Chemistry was now being separated from alchemy, and advancing to a science, and a combination formed between its principles and those of physiology, which gave rise to a new sect of chemical physicians, quite distinct from the sect represented two centuries before by Paracelsus. The chemical school was succeeded by the mathematical school, of which Borelli, Sauvages, Heill, Jurin, Mead and Freind were amongst the most celebrated. While at the same time the old Galenists were fast disappearing. To the rival sects of this period must be added the Vitalists, which originated with Von Helmont, and with some modifications was adopted by Stahl and Hoffman. The greatest physician of the seventeenth century was, however, Sydenham, who, though inclining to the chemical school, did not allow his speculative opinions regarding the nature of disease to interfere with a careful consideration of the indications for treatment, as derived from the symptoms, and from experience.

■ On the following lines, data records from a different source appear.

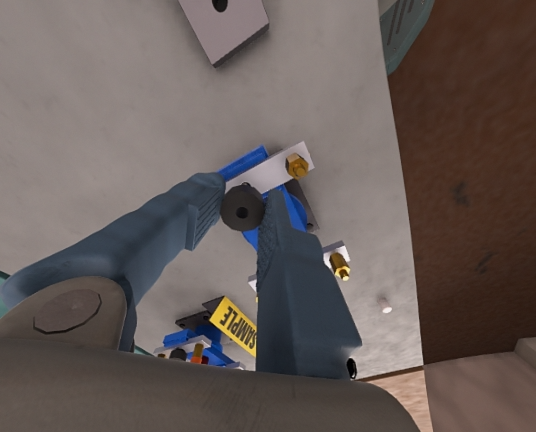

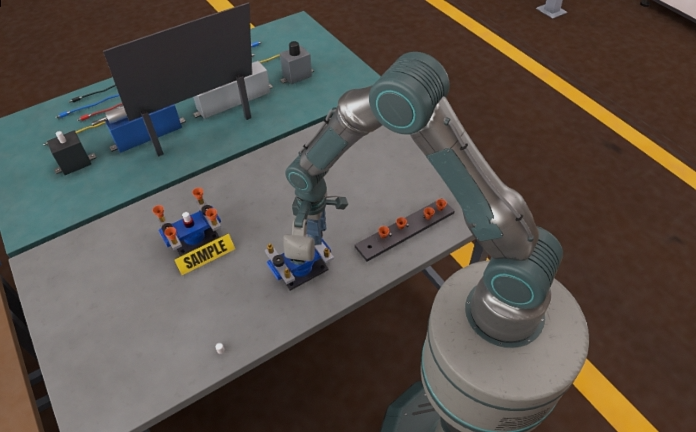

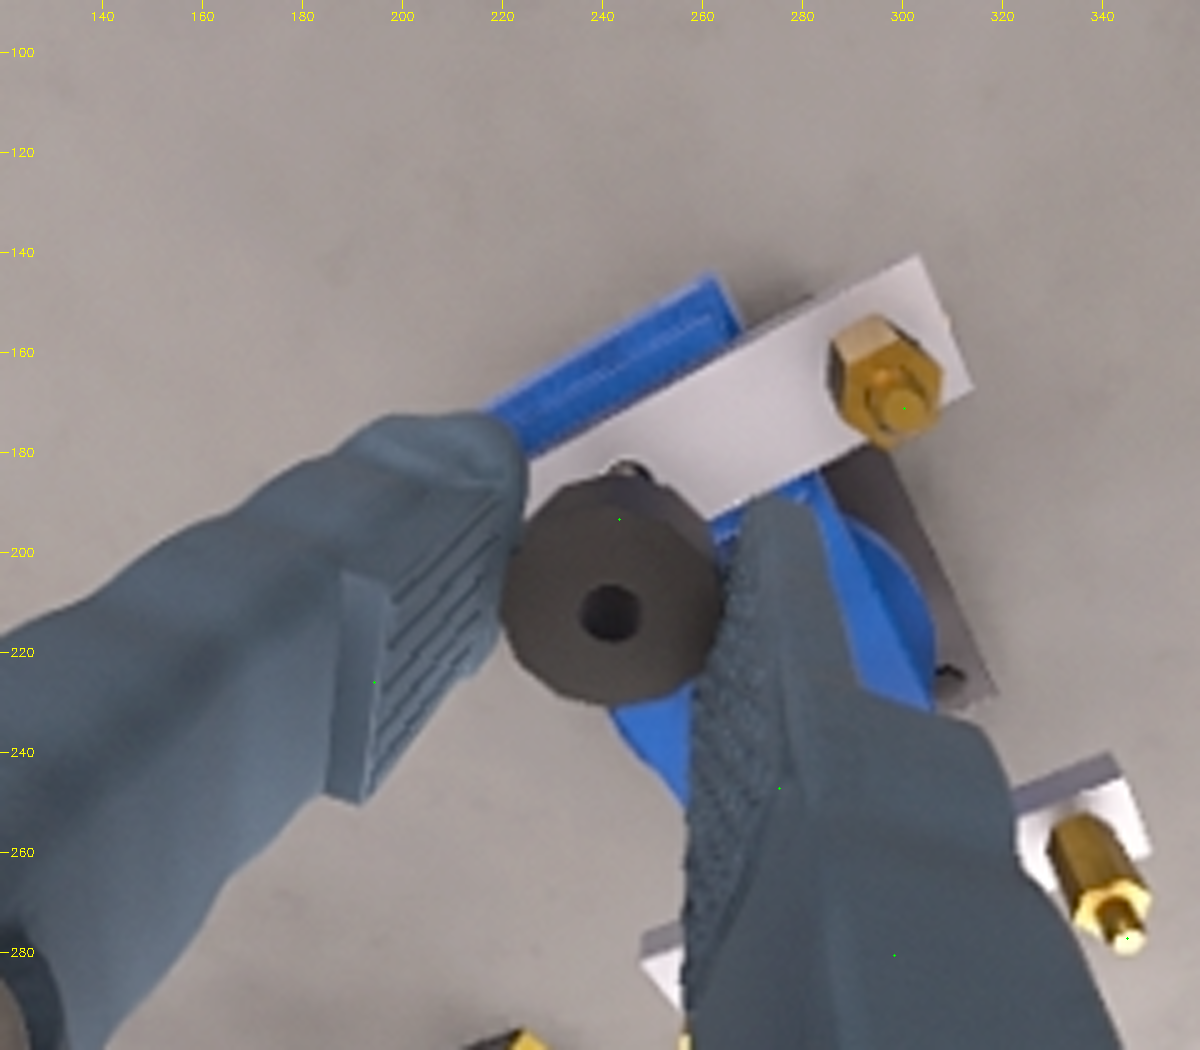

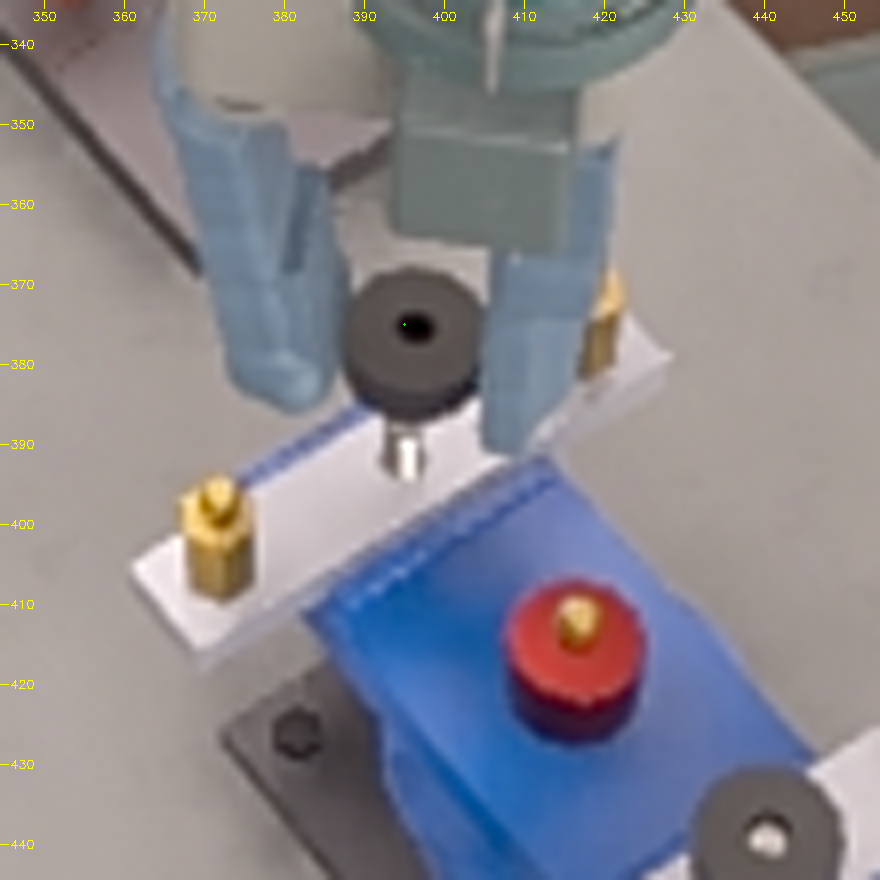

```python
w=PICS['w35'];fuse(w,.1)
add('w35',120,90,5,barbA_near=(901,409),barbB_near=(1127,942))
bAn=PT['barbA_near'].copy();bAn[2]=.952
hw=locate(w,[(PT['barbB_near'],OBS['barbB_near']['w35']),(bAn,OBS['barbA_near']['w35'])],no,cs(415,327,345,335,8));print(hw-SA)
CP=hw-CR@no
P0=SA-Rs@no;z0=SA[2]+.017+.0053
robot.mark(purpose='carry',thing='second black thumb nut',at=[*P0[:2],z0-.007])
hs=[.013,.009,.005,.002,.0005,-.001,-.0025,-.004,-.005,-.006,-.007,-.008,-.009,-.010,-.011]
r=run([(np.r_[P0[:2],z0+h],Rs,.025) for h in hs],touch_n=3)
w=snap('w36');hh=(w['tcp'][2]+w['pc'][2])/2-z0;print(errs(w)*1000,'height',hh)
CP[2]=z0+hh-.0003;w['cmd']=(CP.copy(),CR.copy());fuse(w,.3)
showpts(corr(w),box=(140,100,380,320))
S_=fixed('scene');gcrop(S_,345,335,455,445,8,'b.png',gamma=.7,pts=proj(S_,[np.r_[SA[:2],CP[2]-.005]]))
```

Boerhaave, a Dutch physician and philosopher, occupied special prominence in last part of the seventeenth and the early part of the eighteenth centuries. He engaged in the practice of medicine at Leyden in 1693, and became professor of theory and practice of medicine in the university of that city in 1701. He was erudite, exact, simple and eloquent, and hence as a lecturer very popular. He specially advocated simplicity in practice of medicine. Professor of botany was added to his duties in 1709. He wrote a treatise in 1703 (in Latin) advocating mechanical and chemical hypotheses in medicine. In 1708 his institutes of medicine extended his reputation; and in 1709 appeared his famous ‘Aphorisms’ on the diagnosis and cure of disease. In this was a well defined classification of diseases, including their causes, nature and treatment, which was adopted by his contemporaries. He was distinguished as a botanist and chemist. He published a description of plants at Leyden in 1710, and became professor of chemistry in 1718 in addition to his other duties. He made chemistry popular by presenting it in a clear and attractive style, in his lectures and in his ‘Elements of Chemistry’ (1724).
On account of his attack of gout he was constrained to give up the teaching of botany and chemistry in 1727. He was elected a Fellow of the Royal Society of London in 1730. His fame extended over the world. A Chinese mandarin hearing of his fame addressed a letter to Boerhaave, physician in Europe, which reached him in due time. His practice was lucrative, and he spent money freely in the interest of science and benevolence, yet such was his success that it is said that at his death (in 1738) he left an estate of nearly a million dollars.
Cullen, who was born in 1710 and died in 1790, was undoubtedly the greatest medical man of his age. It is especially interesting to read the biographies of such men as Cullen and of Hunter his contemporary, and of Jenner of the last half of the eighteenth century, and of John Brown the quack—though much quoted.
The present century may be considered as the epoch of physiological experiment and clinical observation. The efficient laborers of the last eighty years in the field of medicine have been so numerous that it would be impossible to notice at this time even those deemed most celebrated, while it would be invidious to attempt such a selection.